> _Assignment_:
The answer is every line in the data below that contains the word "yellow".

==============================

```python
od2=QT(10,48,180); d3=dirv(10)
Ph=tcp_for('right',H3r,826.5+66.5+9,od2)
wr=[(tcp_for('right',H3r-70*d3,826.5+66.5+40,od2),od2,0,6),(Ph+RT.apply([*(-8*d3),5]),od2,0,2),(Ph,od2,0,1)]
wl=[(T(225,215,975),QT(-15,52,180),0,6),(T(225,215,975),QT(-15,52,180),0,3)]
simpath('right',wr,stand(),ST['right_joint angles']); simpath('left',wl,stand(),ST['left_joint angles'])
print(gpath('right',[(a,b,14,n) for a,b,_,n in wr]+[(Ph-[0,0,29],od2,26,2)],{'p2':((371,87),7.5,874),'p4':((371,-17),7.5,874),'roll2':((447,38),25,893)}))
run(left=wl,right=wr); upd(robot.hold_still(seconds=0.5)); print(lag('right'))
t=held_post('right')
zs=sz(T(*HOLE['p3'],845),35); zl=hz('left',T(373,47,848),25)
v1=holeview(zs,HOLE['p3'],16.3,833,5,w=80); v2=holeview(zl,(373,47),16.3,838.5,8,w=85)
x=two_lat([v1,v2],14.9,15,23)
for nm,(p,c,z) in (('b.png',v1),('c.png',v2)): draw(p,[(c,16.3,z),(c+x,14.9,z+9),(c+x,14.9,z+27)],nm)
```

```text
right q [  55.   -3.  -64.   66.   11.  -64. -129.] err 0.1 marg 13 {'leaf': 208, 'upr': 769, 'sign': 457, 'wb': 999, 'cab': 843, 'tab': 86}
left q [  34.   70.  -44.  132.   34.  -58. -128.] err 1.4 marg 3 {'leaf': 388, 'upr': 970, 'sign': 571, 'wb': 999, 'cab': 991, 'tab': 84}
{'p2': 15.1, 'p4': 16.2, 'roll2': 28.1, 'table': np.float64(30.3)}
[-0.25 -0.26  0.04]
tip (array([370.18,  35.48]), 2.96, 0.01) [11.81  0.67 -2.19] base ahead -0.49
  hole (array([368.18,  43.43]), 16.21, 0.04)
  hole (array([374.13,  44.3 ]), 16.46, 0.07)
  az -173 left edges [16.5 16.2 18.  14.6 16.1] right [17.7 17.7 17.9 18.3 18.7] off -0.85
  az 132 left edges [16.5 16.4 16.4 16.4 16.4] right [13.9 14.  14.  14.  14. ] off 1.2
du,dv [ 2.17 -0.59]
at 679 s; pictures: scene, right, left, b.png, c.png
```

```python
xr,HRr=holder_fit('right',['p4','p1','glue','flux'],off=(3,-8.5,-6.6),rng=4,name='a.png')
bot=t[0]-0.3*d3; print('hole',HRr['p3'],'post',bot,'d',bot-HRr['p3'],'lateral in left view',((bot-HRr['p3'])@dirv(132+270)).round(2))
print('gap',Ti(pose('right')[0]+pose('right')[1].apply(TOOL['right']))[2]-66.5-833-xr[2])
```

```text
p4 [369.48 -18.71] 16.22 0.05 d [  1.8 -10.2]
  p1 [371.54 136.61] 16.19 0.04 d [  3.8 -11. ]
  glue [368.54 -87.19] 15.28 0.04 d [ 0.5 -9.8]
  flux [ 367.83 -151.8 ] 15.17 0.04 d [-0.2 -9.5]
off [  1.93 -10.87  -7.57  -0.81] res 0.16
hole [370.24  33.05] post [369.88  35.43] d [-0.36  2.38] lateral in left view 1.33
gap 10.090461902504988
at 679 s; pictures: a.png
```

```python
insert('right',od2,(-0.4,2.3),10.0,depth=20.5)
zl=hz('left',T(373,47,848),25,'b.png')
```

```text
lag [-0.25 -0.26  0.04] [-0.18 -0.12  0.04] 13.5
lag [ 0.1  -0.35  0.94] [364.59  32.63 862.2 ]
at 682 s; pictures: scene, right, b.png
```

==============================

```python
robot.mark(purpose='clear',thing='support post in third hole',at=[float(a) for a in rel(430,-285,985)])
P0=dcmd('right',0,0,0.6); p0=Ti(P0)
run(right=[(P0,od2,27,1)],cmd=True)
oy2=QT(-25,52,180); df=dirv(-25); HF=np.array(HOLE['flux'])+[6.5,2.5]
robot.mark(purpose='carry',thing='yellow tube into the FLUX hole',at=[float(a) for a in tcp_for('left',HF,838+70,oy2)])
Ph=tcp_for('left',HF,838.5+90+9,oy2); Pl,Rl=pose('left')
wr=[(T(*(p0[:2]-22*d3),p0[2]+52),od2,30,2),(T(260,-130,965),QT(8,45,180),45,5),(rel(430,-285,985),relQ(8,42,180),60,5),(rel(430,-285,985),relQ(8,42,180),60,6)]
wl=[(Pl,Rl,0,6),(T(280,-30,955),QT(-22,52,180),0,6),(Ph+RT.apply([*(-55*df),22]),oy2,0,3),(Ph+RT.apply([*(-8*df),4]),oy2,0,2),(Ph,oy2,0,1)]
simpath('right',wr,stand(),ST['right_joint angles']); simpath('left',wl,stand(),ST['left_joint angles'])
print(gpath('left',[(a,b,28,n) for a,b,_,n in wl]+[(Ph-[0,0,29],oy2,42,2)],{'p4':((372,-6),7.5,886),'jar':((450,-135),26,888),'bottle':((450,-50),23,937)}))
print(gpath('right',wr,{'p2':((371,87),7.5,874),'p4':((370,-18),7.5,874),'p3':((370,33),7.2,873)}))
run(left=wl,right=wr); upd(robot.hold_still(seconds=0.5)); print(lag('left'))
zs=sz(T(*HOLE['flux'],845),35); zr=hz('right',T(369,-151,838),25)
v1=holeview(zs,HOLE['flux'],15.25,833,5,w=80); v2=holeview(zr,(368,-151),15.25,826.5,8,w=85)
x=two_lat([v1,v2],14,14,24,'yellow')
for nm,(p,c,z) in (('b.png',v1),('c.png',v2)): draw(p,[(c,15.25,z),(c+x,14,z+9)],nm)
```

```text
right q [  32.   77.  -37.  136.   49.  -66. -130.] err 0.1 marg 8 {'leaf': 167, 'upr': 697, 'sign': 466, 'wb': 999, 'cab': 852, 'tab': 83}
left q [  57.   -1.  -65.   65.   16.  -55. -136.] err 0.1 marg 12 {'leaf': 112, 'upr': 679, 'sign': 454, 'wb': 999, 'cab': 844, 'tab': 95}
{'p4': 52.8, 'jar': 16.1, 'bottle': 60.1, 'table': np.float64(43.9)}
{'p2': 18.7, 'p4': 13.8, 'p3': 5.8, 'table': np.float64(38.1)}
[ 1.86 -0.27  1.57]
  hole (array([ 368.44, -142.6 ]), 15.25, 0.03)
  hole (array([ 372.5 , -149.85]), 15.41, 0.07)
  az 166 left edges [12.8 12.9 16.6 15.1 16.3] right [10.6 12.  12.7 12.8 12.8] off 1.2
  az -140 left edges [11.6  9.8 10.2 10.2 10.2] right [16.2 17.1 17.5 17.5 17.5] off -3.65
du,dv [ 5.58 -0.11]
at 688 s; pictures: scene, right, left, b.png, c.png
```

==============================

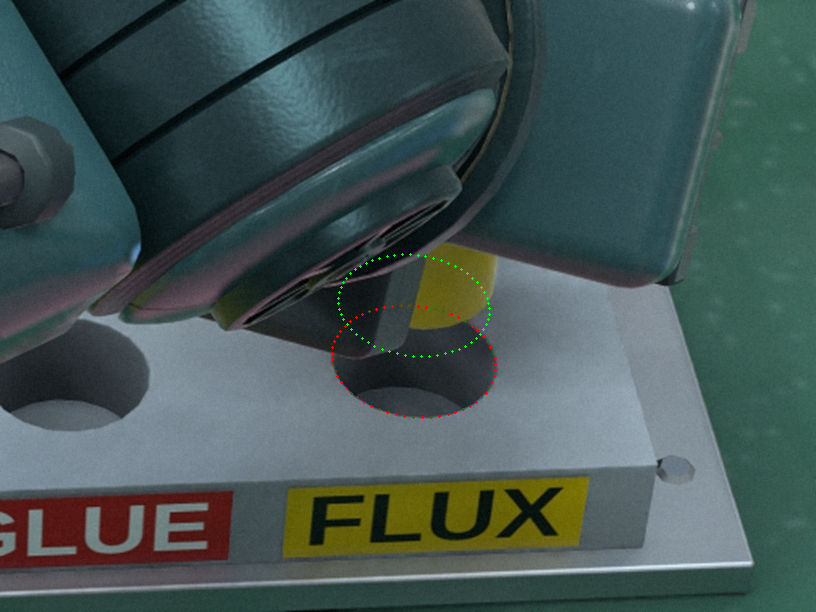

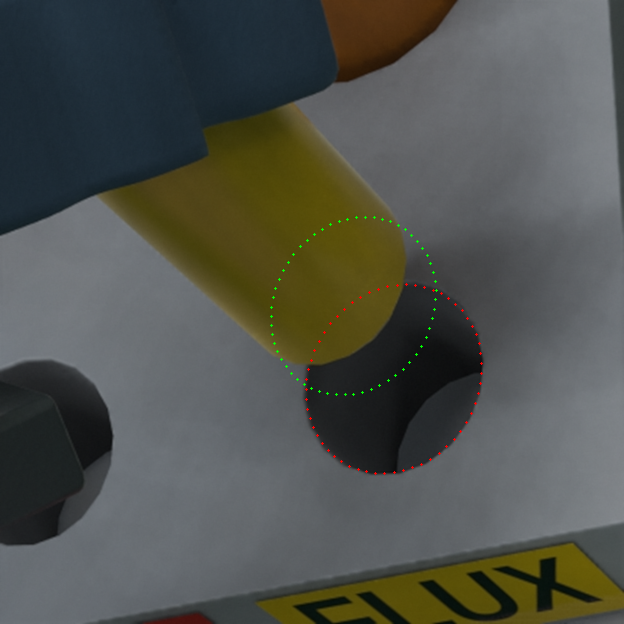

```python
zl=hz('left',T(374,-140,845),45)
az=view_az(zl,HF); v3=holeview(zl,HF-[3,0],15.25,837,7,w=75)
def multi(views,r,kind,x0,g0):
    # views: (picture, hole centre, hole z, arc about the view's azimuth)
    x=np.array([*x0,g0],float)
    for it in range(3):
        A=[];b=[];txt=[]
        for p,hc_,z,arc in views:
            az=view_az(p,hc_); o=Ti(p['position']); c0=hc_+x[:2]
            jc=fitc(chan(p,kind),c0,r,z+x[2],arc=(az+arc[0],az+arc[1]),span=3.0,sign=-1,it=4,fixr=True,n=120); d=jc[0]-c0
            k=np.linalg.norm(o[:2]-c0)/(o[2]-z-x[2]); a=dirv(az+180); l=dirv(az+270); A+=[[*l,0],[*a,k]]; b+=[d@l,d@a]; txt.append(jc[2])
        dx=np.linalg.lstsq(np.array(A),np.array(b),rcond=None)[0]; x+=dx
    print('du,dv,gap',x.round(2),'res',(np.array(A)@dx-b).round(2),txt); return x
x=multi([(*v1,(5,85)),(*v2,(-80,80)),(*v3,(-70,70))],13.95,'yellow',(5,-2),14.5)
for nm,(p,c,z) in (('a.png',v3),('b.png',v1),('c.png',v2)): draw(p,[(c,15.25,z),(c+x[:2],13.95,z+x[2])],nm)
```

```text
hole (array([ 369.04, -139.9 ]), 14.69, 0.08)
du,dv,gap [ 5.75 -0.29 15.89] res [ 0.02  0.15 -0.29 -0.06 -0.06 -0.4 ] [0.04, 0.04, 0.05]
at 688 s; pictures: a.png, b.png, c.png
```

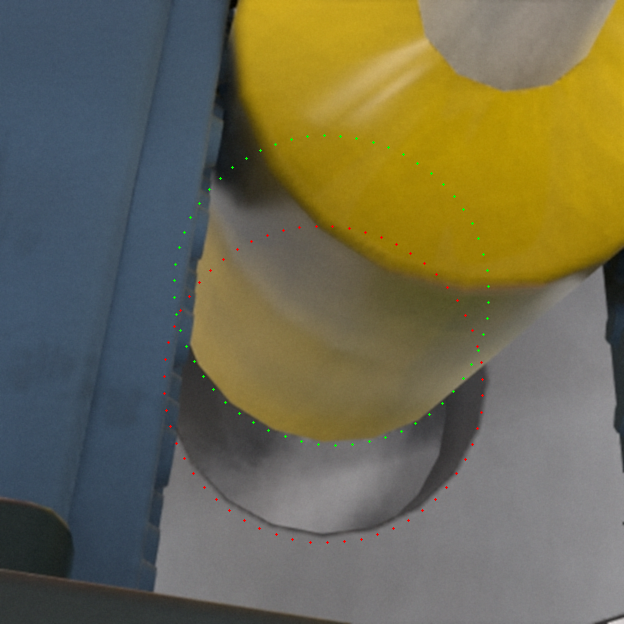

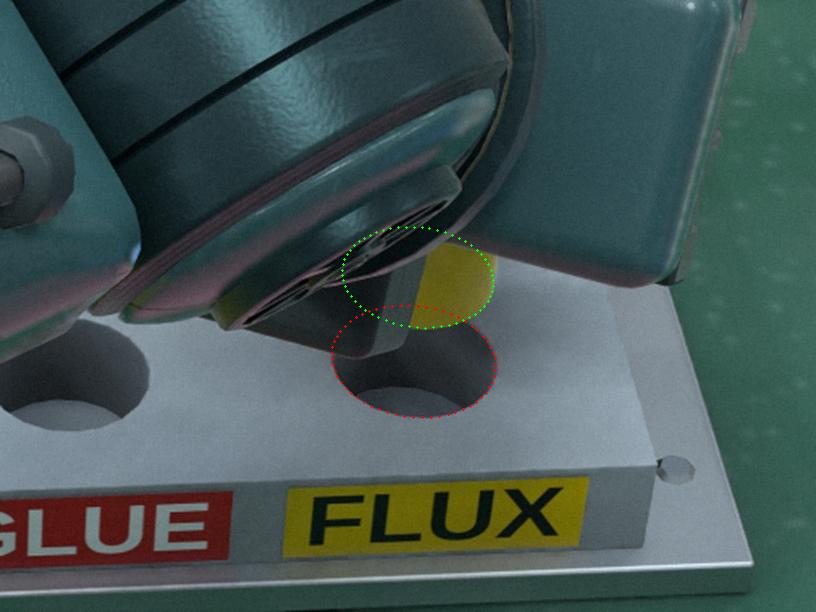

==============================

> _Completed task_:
robot.mark(purpose='carry',thing='yellow tube into the FLUX hole',at=[float(a) for a in tcp_for('left',HF,838+70,oy2)])
x=two_lat([v1,v2],14,14,24,'yellow')
x=multi([(*v1,(5,85)),(*v2,(-80,80)),(*v3,(-70,70))],13.95,'yellow',(5,-2),14.5)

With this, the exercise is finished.